[スポンサーリンク]

化学者のつぶやき

【第11回Vシンポ特別企画】講師紹介①:東原 知哉 先生

[スポンサーリンク]

今回の記事では、第11回ケムステバーチャルシンポジウム「最先端精密高分子合成」をより楽しむべく、講師の一人である東原知哉先生について紹介いたします。

東原 知哉 先生 (山形大 ・教授)

学生時代(1996〜2005)

東京工業大学 有機・高分子物質専攻 平尾研究室にてアニオン重合による様々な形状の分岐(ブロックコ)ポリマーの精密合成を学ばれました。高分子合成を専門としない方はあまりご存知ないかもしれませんが、アニオン重合を精密に実行しようと思うと、ブレークシール法 [1] という、モノマー、開始剤、停止剤などの試薬や溶媒を完全に封管密閉したガラス容器を自分で作成して重合を行わなければなりません。このガラス器具の中には磁石が入っており、外側から別の磁石で操作し、内部のガラスを割ることで試薬を加えていくという、普通の有機合成の研究室では考えられないような高度な技術が必要とされます。つまり、リビングラジカル重合が開発(1993年ごろ)される以前のリビング重合というのは、限られた研究者にしかできない特別なものだったということです。現在はリビングラジカル重合が開発され、誰でも精密重合ができるようになってきましたが、分子量分布の観点ではリビングアニオン重合に勝るものはないと言われています。
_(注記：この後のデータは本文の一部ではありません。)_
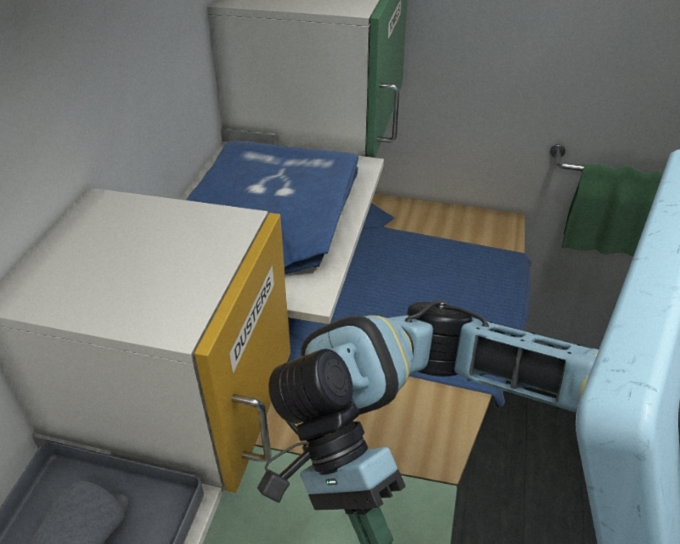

平尾研で合成された美しいポリマーは過去にケムステの記事でも取り上げられています。

写真:東原先生よりご提供いただきました

 

このように高度な技術が要求されるリビングアニオン重合を活用することで、AB2C4D8E16という形の31アームペンタブロックコポリマー(数平均分子量35万6千Da、分子量分布1.02)の合成に東原先生は成功しました[2]。私は自身で行った経験はありませんが、分子量分布が1.02のポリマーのSEC曲線は非常にシャープなもので、スラムダンク中、安西先生が翔陽戦で復活してきた三井のシュートを見て「きれいなフォームだ」と言ったシーンが彷彿とされます。

ポスドク時代(2005〜2008)

マサチューセッツ大学ローウェル校・Rudolf Faust先生のもと、今度はリビングカチオン重合を学ばれました。ビニルモノマーにはいろいろあるのですが、リビングアニオン重合では合成できないけれどもリビングカチオン重合では合成できるポリマーも幾つかあり、その代表的なものがポリイソブテン(ブチルゴムの主成分のポリマー)やポリビニルエーテルです。Faust研での東原先生はポリイソブテンの精密重合に関する研究を行い、様々な構造明確なポリイソブテン含有ブロックコポリマーを合成されました[3]。アニオン重合のみならずカチオン重合までも習得されている東原先生の精密高分子合成への思いがうかがわれます。

助教時代(2008〜2013)

東京工業大学 上田充先生の研究室で助教になられた際には、ここまで続けてきたイオン重合による高分子合成を離れ、重縮合による導電性ポリマー、高屈折率ポリマー、フォトレジストポリマーなどの機能性高分子の研究に取り組まれました。会告記事にも書きましたが、2000年ごろまではリビング重合はビニル重合と開環重合だけのものと考えられておりましたが、横澤先生の研究により、ポリアミド、ポリエステルのみならず、ポリチオフェンなどの共役系導電性ポリマーなど(2005〜)でもリビング重合ができるようになってきた時代でもあります。上田研におられた際にはこの重合法と、東原先生のアニオン重合の技術を合わせた、まさしく東原先生にしかできない研究を展開されておりました[4]
ちなみに石割(当時学生)と東原先生との出会いはこの時で、石割は隣の高田研究室に所属していたのですが、東原先生はそれこそ朝4時まで実験される先生でしたので、深夜2時とか3時に缶ビールおよび牛角キムチともに上田研に突入して東原先生とお酒を飲んだりできたのはとても良い思い出です。

准教授、教授時代(2013〜現在)

山形大学准教授として移られてからは研究室を主催され、亜鉛錯体を利用したパイ共役系ポリマーの新しいリビング重合法の開発や[5]、それを活かした有機薄膜太陽電池や、有機薄膜トランジスタなどの開発を行っておられます。また、リビング重合のみならず、パイ共役系ポリマーのStilleカップリング重合による非等モル重縮合(nonstoichiometric polycondensation;逐次重合においては、モノマーを1:1で入れないと高分子量体が得られないが、片方のモノマーが過剰でも高分子量のポリマーが得られる手法)を世界で初めて達成されております[6]。最近の東原先生の論文でも、カチオン重合で作ったブチルゴムポリマーとパイ共役系ポリマーを組み合わせて伸縮可能な導電性材料の開発も行われており[7]、これもまさしく東原先生しか合成できないポリマーだなあと思い大変感銘を受けました。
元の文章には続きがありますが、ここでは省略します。